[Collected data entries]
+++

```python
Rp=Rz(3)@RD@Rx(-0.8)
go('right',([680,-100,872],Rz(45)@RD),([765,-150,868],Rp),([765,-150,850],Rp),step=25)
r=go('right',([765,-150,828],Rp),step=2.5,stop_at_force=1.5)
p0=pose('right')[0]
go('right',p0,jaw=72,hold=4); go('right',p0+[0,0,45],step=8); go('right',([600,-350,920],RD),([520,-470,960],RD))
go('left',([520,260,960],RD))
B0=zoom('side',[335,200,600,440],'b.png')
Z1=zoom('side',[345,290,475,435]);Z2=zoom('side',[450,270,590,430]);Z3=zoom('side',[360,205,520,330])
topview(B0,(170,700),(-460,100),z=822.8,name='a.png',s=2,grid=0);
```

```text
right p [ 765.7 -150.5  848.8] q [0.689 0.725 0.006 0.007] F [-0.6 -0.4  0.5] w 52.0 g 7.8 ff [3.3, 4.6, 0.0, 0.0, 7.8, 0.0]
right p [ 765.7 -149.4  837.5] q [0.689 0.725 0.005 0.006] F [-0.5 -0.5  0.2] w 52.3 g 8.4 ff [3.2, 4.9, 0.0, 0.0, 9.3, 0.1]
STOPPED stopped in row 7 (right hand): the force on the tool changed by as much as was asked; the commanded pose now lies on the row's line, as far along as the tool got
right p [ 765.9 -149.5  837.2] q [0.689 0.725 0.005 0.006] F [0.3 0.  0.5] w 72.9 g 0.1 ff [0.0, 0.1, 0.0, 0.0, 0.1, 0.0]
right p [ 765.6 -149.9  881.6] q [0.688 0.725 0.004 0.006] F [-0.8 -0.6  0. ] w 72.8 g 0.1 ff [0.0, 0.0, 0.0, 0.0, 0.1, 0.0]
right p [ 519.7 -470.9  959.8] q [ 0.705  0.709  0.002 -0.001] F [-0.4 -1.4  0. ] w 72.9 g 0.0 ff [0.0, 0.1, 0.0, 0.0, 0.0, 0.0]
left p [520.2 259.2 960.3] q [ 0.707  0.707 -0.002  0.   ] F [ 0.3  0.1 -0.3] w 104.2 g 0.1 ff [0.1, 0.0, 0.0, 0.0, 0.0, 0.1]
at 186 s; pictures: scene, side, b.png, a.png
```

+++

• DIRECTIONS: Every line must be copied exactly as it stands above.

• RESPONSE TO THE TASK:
```python
Rp=Rz(3)@RD@Rx(-0.8)
go('right',([680,-100,872],Rz(45)@RD),([765,-150,868],Rp),([765,-150,850],Rp),step=25)
r=go('right',([765,-150,828],Rp),step=2.5,stop_at_force=1.5)
p0=pose('right')[0]
go('right',p0,jaw=72,hold=4); go('right',p0+[0,0,45],step=8); go('right',([600,-350,920],RD),([520,-470,960],RD))
go('left',([520,260,960],RD))
B0=zoom('side',[335,200,600,440],'b.png')
Z1=zoom('side',[345,290,475,435]);Z2=zoom('side',[450,270,590,430]);Z3=zoom('side',[360,205,520,330])
topview(B0,(170,700),(-460,100),z=822.8,name='a.png',s=2,grid=0);
```

```text
right p [ 765.7 -150.5  848.8] q [0.689 0.725 0.006 0.007] F [-0.6 -0.4  0.5] w 52.0 g 7.8 ff [3.3, 4.6, 0.0, 0.0, 7.8, 0.0]
right p [ 765.7 -149.4  837.5] q [0.689 0.725 0.005 0.006] F [-0.5 -0.5  0.2] w 52.3 g 8.4 ff [3.2, 4.9, 0.0, 0.0, 9.3, 0.1]
STOPPED stopped in row 7 (right hand): the force on the tool changed by as much as was asked; the commanded pose now lies on the row's line, as far along as the tool got
right p [ 765.9 -149.5  837.2] q [0.689 0.725 0.005 0.006] F [0.3 0.  0.5] w 72.9 g 0.1 ff [0.0, 0.1, 0.0, 0.0, 0.1, 0.0]
right p [ 765.6 -149.9  881.6] q [0.688 0.725 0.004 0.006] F [-0.8 -0.6  0. ] w 72.8 g 0.1 ff [0.0, 0.0, 0.0, 0.0, 0.1, 0.0]
right p [ 519.7 -470.9  959.8] q [ 0.705  0.709  0.002 -0.001] F [-0.4 -1.4  0. ] w 72.9 g 0.0 ff [0.0, 0.1, 0.0, 0.0, 0.0, 0.0]
left p [520.2 259.2 960.3] q [ 0.707  0.707 -0.002  0.   ] F [ 0.3  0.1 -0.3] w 104.2 g 0.1 ff [0.1, 0.0, 0.0, 0.0, 0.0, 0.1]
at 186 s; pictures: scene, side, b.png, a.png
```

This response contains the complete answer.